Performance evaluation of machine learning algorithms for the prediction of particle Froude number (Frn) using hyper-parameter optimizations techniques

The sewer system is a critical component of urban infrastructure, responsible for transporting wastewater and stormwater away from populated areas. Proper design and management of sewer systems are essential to prevent flooding, reduce environmental pollution, and ensure public health and safety. One crucial parameter in sewer system design and management is the particle Froude number (F-rn). The goal of this study is to develop a predictive algorithm that takes into account the relevant input parameters, such as volumetric sediment concentration (C-v), dimensionless grain size of particles (D-gr), the ratio of sediment median size to the hydraulic radius (d/R), pipe friction factor (lambda) to accurately predict the F-rn using an ablation study for the condition of non-deposition with clean bed data.

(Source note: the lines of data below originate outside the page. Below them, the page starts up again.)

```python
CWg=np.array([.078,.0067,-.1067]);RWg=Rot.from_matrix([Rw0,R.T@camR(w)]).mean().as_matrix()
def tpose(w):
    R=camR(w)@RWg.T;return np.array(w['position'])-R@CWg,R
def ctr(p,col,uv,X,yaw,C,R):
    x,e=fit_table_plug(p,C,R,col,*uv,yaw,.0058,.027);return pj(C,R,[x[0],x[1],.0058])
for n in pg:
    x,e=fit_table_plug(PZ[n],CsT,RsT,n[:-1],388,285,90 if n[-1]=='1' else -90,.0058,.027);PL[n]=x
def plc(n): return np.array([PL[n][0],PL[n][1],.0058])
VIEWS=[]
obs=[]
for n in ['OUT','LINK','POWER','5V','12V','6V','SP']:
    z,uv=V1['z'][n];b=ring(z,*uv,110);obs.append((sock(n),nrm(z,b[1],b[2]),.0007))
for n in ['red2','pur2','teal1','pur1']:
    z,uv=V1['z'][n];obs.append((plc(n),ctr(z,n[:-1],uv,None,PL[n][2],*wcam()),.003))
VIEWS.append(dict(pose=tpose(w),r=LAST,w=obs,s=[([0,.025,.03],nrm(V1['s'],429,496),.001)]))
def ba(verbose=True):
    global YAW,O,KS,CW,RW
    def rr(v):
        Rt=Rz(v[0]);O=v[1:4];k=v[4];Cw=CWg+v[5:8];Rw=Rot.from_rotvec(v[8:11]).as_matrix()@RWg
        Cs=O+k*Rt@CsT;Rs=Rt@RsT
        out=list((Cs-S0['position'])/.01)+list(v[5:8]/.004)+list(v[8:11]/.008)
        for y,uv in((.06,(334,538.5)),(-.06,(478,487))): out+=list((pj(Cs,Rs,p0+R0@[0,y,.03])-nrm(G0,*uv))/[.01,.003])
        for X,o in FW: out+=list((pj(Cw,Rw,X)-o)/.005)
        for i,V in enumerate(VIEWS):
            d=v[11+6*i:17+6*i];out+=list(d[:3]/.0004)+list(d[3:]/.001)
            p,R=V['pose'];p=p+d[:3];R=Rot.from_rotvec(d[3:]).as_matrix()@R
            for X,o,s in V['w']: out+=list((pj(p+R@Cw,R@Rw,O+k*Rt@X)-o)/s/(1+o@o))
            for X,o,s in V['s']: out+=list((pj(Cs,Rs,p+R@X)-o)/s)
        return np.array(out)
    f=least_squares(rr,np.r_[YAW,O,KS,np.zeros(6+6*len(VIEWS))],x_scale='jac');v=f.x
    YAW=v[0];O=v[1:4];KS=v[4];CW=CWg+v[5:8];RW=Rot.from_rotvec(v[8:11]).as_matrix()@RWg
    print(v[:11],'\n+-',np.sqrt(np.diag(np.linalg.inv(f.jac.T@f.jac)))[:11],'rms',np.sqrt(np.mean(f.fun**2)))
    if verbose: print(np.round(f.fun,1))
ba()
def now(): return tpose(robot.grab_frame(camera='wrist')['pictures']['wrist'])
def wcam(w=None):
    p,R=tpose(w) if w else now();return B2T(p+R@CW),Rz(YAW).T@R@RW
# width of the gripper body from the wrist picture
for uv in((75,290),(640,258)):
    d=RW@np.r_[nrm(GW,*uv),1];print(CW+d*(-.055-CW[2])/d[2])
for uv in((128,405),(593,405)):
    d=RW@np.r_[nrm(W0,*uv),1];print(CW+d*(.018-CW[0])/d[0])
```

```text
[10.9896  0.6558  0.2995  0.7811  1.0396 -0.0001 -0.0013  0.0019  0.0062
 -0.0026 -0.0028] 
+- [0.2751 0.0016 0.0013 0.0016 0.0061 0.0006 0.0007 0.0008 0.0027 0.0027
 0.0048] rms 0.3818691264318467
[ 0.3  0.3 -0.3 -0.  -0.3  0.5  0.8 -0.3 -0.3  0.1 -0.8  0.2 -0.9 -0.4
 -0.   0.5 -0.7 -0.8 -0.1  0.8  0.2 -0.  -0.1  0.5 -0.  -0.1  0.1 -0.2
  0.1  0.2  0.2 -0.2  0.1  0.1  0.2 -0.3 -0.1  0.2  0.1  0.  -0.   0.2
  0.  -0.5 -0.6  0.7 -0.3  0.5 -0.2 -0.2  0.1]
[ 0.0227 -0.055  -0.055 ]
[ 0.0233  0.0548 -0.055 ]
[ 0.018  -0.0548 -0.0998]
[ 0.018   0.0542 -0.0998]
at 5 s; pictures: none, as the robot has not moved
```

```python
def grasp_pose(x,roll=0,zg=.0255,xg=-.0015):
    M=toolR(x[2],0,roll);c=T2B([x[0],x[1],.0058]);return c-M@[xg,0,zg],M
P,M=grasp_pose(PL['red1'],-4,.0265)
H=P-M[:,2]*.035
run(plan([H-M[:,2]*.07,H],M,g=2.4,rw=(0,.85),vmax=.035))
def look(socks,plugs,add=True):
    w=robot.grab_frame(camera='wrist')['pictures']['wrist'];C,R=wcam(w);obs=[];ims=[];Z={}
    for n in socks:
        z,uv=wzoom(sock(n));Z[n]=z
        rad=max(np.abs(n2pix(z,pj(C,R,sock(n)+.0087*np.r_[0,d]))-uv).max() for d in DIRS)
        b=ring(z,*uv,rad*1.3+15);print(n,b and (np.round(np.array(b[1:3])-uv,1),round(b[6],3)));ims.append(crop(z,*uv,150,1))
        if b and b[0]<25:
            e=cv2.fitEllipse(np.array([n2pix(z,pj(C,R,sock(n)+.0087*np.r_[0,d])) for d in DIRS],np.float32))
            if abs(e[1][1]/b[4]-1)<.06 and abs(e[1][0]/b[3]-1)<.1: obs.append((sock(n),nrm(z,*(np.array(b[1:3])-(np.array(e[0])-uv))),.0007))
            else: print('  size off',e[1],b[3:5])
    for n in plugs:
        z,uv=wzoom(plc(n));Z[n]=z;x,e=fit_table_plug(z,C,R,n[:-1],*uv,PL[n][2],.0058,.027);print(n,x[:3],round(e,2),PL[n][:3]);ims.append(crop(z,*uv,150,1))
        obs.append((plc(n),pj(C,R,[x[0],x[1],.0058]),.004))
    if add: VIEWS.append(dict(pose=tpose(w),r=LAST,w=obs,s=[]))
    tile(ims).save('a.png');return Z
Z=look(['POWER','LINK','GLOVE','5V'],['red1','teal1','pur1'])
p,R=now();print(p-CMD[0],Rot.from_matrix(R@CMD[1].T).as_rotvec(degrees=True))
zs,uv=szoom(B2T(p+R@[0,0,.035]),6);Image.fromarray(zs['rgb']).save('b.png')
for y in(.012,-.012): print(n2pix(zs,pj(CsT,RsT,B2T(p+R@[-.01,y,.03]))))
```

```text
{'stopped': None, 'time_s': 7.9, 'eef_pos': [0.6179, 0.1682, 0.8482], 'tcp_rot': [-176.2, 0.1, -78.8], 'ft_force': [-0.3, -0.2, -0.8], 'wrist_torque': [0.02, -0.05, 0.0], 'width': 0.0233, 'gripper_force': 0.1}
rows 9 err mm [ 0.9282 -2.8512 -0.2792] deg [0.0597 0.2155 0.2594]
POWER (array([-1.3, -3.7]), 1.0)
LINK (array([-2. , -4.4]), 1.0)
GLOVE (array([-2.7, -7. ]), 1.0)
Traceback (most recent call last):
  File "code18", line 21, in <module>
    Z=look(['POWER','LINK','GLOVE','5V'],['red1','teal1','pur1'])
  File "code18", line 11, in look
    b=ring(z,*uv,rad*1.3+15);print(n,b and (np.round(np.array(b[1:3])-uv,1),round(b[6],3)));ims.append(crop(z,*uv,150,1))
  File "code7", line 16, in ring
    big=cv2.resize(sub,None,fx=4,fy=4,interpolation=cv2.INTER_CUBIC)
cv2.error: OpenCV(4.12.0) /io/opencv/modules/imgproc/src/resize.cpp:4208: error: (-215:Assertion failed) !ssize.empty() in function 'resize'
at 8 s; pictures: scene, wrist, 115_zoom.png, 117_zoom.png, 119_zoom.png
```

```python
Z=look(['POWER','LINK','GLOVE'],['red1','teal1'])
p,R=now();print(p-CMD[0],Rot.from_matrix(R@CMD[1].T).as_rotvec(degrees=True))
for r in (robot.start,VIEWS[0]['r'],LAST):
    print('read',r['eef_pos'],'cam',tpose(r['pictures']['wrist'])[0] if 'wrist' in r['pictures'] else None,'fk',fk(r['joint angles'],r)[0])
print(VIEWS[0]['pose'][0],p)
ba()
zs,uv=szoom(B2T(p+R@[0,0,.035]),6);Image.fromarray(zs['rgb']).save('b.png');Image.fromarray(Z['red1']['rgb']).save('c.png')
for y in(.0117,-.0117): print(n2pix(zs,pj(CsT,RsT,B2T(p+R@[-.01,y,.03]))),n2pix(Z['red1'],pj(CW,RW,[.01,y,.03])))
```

The proposed approach is based on hyper-parameter optimization techniques, i.e., Babysitting method (BSM), GridSearchCV (GS), random search (RS), Bayesian optimization with Gaussian process (BO-GP), Bayesian optimization with tree-structures Parzen estimator (BO-TPE), and particle swarm optimization (PSO), which are applied to the four machine learning algorithms such as random forest (RF), gradient boosting (GB), K-nearest neighbor (KNN), and support vector regression (SVR). The proposed algorithms are compared with the existing algorithms in terms of coefficient of determination (R-2), root mean square error-observations standard deviation ratio (RSR), and normalized mean absolute error (NMAE) to assess the performance of the proposed algorithms. The results show that the proposed algorithms yield superior outcomes across all performance metrics. Among the proposed algorithms, GB+PSO predicted F-rn with significant accuracy and has the highest prediction accuracy (R-2 = 0.996, RSR = 0.068, and NMAE = 0.009, respectively), followed by RF+BO-GP, SVR+RS, and KNN+PSO. We have provided a comparison with the existing state-of-the-art methods and beat them. We evaluate these proposed algorithms against several widely recognized empirical equations found in the existing literature.